Melancholie
Jetzt endlich ist Winter, dachte ich, als ich heute Morgen in den Wagen stieg, um zum Sonnenaufgang zu fahren. Fröstelnde Temperaturen, die Jacke klamm, ich brauchte Handschuhe und Mütze. War aber ein Irrtum. Die Jacke hatte halt die Nacht zusammen mit dem Auto draußen bei Minustemperaturen verbracht.
Vor Reiseantritt war ich ins Grübeln verfallen, weil ich doch gewarnt worden war wegen des harten Winters „da oben” – Schneetreiben, Blizzards, hoffentlich hätte ich ordentliche Reifen auf dem Wagen; die müsse man „um die Jahreszeit“ schon haben. Wieso war ich eigentlich nicht im Sommer gestartet und dann so gereist, dass ich zum Indian Summer Mitte Oktober an der Ostküste bin? Genau deswegen: Richtung Ostküste? Für mich ist eine USA-Reise immer eine Sache von Ost nach West.

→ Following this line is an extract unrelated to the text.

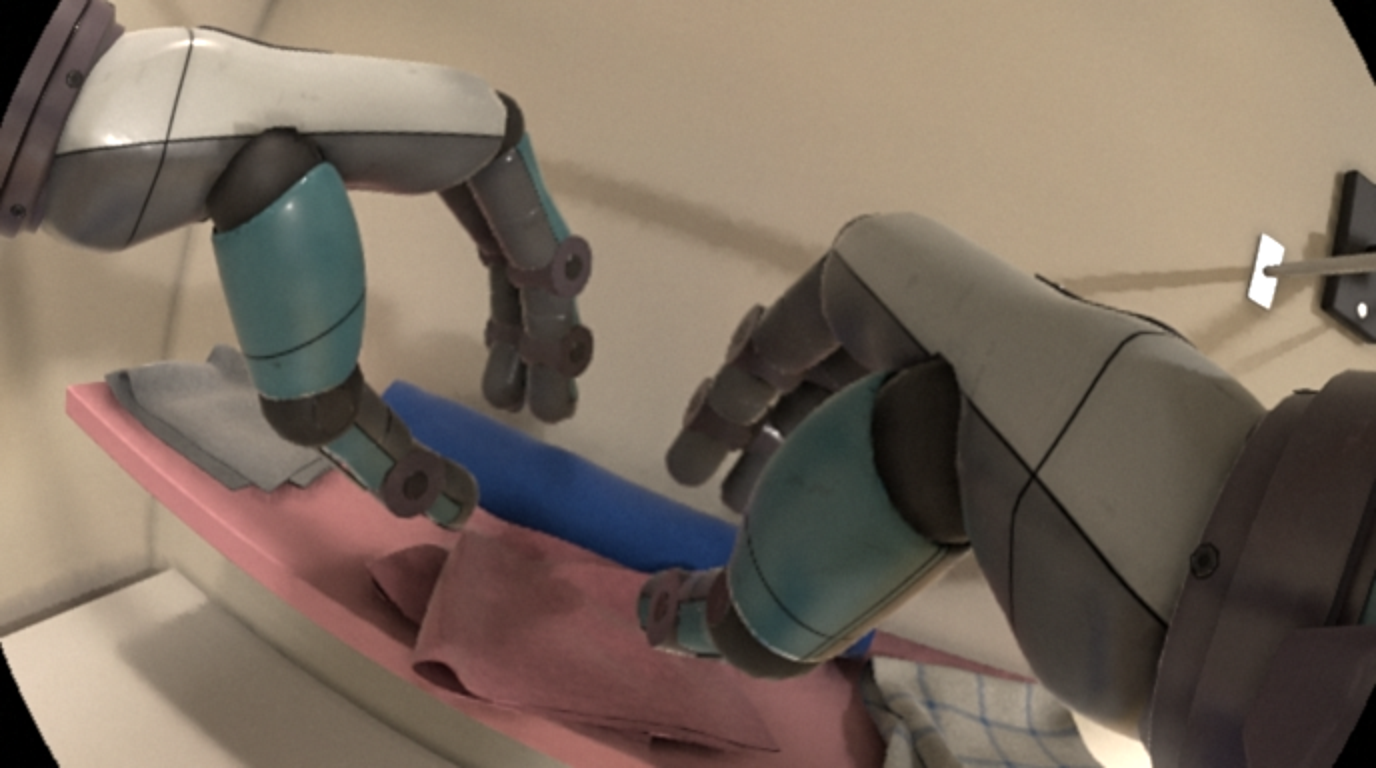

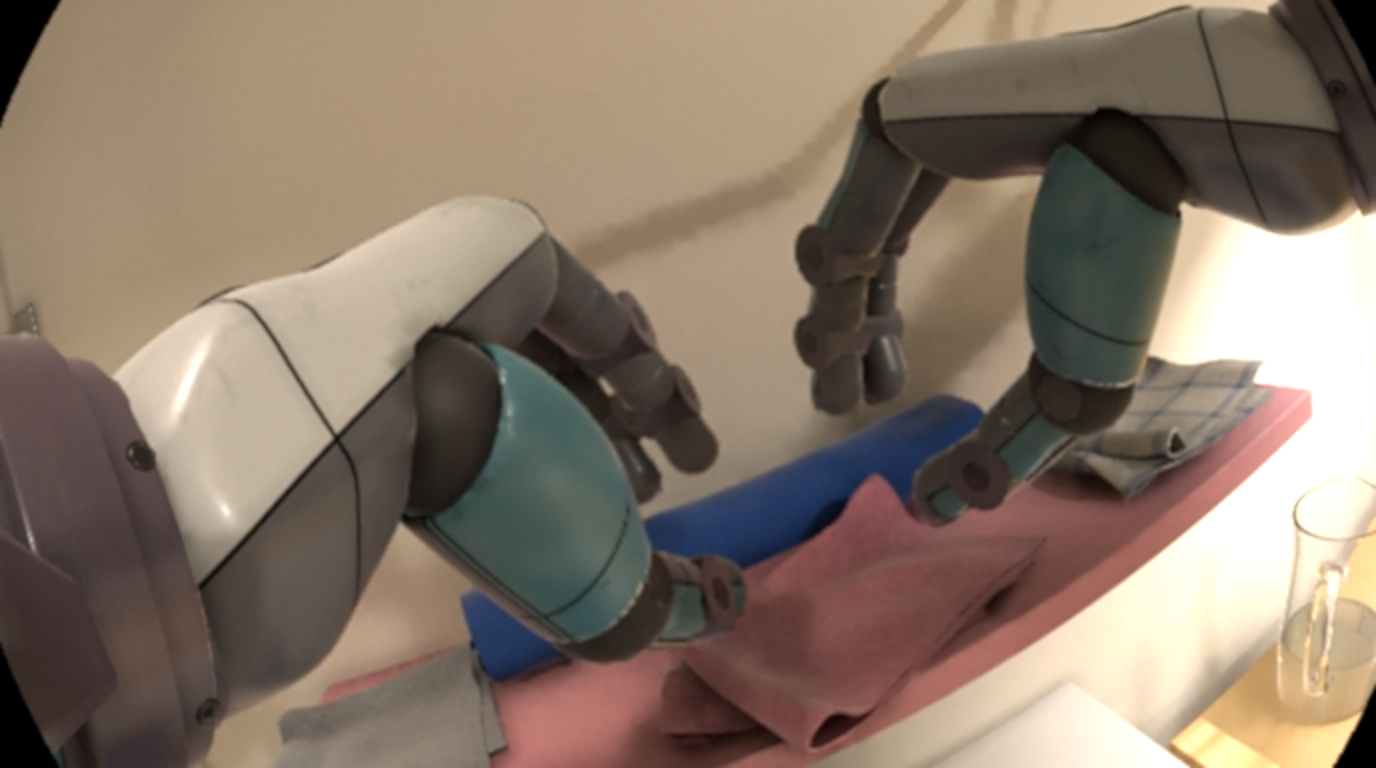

Nun bin ich heute am Grand Canyon entlang spaziert und habe wieder nach einem Kilometer meinen Pullover ausgezogen. Für den war es zu warm unter dem wolkenlosen Himmel. Schon beim Bewundern des Spektakels, das ein Sonnenaufgang über diesen riesigen Schluchten bedeutet, hatte ich den Reißverschluss meiner Jacke bald offen. Ein Eichhörnchen balancierte geschickt auf einen vorstehenden Felsen, um sich nach der kalten Nacht in der Sonne aufzuwärmen. Ich habe Glück gehabt mit dem Wetter. Abgesehen von New York, wo es, sobald ich den Staat betrat, regnete – kürzlich habe ich gelesen, New York City leide unter einer Dürre, es habe den trockensten Oktober seit weißnichtwann erlebt, die Bewohner seien aufgerufen, Wasser zu sparen. In New York war ich wohl zu früh dran. Aber sonst? Drei Stunden Schneetreiben und ein paar regnerische Wolkentage in – bislang – acht Wochen?
Der zweite Tag am Rand der Schlucht war sonnig, durchweht von einem Hauch Melancholie. Ich hatte ein paar Sonnenaufgangsfotos mit dem Kommentar „Good Morning“ in meinen WhatsApp-Status gestellt, da machte es Ping und ich wurde gefragt, wann ich denn eigentlich zurück komme. Ich rechnete und stellte fest, die Zeitumstellung eingerechnet – es war hier Freitag, kurz nach neun, in Mainz also kurz nach 17 Uhr – bin ich heute in einer Woche schon wieder zu Hause und habe die erste Wäsche in der Maschine. Ups. Mir war schon klar, dass die Reise Ende November zu Ende geht, aber dieses „Ende November” war abstrakt. Jetzt nicht mehr.
Noch eine Nacht am Grand Canyon, zwei Nächte in Las Vegas, drei in Los Angeles. Dann ist Donnerstag, ich packe ein letztes Mal meine Sachen ins Auto, fahre zum Flughafen … dieser Gedanke wanderte in meinem Kopf hin und her, der die Leere am Canyon gleich für eine erste Bilanz nutzen wollte. Auf die hatte mein Bauch aber noch keine Lust. Und zum Glück war es auch nicht so leer wie gestern. Heute war ich vom Tourist Center aus losgezogen, da hat man es dann auf den den ersten Metern mit kinderreichen Familien, Händchen haltenden Liebespaaren, ununterbrochen redenden Wandergruppen, Gassi-Gehern und sogar Joggerinnen zu tun. Für ein erstes Bilanzieren war es nicht ruhig genug. Noch habe ich ja ein paar Tage.
Wenn ich morgen Nachmittag in Las Vegas mein Quartier im Excalibur Hotel beziehe, ist das mein erster Großstadtaufenthalt seit Minneapolis – das war die Stadt ohne Postkarten, aber mit der größten Shopping Mall Amerikas. Das war Ende Oktober – bald einen Monat her, ewig. Danach? Wildes Land. Weit. Flach. Gebirge. Hochebenen. Entspannte Städtchen. Dazwischen wurde ein Präsident gewählt.
Und jetzt also Las Vegas. Am Wochenende vor Thanksgiving. Das wird bestimmt lustig. Auch dieses Mal werde ich wieder 20 Dollar riskieren.